Исидро – вампир. Поскольку она, Лидия, решительно отказывалась принять его покровительство, если он не воздержится от убийств, от духовного насыщения смертью жертв, из коих черпает ментальную силу, дабы творить иллюзии, ему долгое время пришлось голодать. Ну а несчастная Маргарет, одурманенная любовью, не раз говорила, что ради него готова на все – даже на смерть.

Вот это была любовь…

«Но отчего меня это хоть сколько-нибудь задевает?»

«Отчего же мне больно?»

«Отчего мне ТАК больно?»

Воспоминания обо всех этих разговорах ночами напролет – за картами, за изучением банковских документов, за размышлениями о совместном расследовании, в купе поездов, у оконных решеток эркера того дома в Константинополе, в тумане, окутавшем черно-белую, словно скелет, каменную громаду венского кафедрального собора, – все это вздор.

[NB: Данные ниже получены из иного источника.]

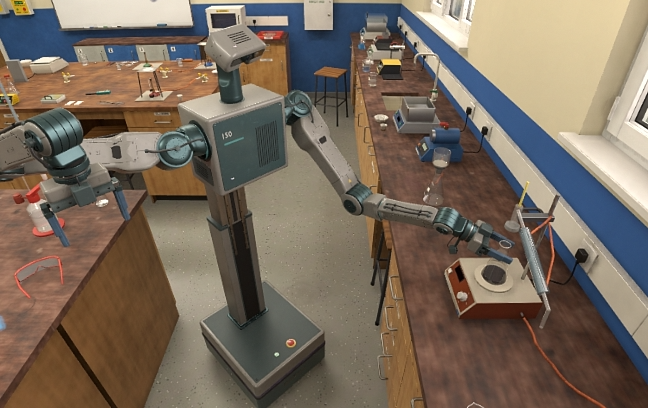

Однако ощущение, будто она имела дело не с вампиром, но с человеком – немалой хитрости и большого ума, внушавшего то восхищение, то исступленную ярость, ученым, а временами поэтом, наблюдавшим дурачества смертных на протяжении трех с половиной столетий, – упорно не оставляло ее, и его стойкость наполняла Лидию жгучим стыдом.